The verse from Proverbs (31:10) that she is thinking of is the opening verse of a poem praising an eyshes-khayil, a woman of valor:

Original Hebrew:
אֵשֶׁת־חַיִל, מִי יִמְצָא; וְרָחֹק מִפְּנִינִים מִכְרָהּ.
Yiddish:
אַן אשת־חיל, װער קען געפֿינען? און העכער פֿון פּערל איז איר װערט.
English:
A woman of valor, who can find? Her value far exceeds that of pearls.

The entire poem is known as Eyshes Khayil and is sung by some on Friday nights at the Shabes dinner table, so this specific verse would be quite familiar to those with that custom.

The line that Nomi adapts — אַן אשת־חיל, װער קען געפֿינען?‏ — is from the Yiddish translation of Proverbs by Yehoyesh-Shloyme (Solomon) Blumgarten, known by his pen name Yehoyesh. Born in 1872 in what is now Lithuania, eventually emigrating to New York City, Yehoyesh was a Yiddish-language poet, writer, and scholar. He is best known for his masterful translation of the entire Bible (Tanakh) into a modern literary Yiddish that was deeply rooted in the long Jewish tradition of translating and interpreting the biblical text.
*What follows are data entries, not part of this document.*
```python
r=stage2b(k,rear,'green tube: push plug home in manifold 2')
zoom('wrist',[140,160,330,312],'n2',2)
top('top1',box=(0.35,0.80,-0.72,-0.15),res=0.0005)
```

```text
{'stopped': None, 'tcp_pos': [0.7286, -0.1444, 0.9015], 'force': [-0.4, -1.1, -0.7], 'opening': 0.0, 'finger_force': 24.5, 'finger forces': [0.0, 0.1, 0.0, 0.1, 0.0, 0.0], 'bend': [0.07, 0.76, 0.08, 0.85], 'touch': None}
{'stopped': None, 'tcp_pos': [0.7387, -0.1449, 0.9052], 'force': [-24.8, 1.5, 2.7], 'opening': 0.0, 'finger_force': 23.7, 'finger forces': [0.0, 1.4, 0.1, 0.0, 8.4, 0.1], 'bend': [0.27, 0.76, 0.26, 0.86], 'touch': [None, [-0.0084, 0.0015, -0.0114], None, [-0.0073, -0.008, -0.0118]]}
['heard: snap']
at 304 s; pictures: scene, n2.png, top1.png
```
When Yehoyesh’s Tanakh was published in the 1920s it was greeted with enthusiasm both by secular and religious readers as an extraordinary work of translation and a major contribution to the Yiddish-language canon.

So behind Nomi’s allusion to the line from Proverbs is a broad web of cultural connections: from the ancient language of Tanakh to Yehoyesh’s transcendant early twentieth century translation to the widespread custom of singing Eyshes Khayil at the Shabes table.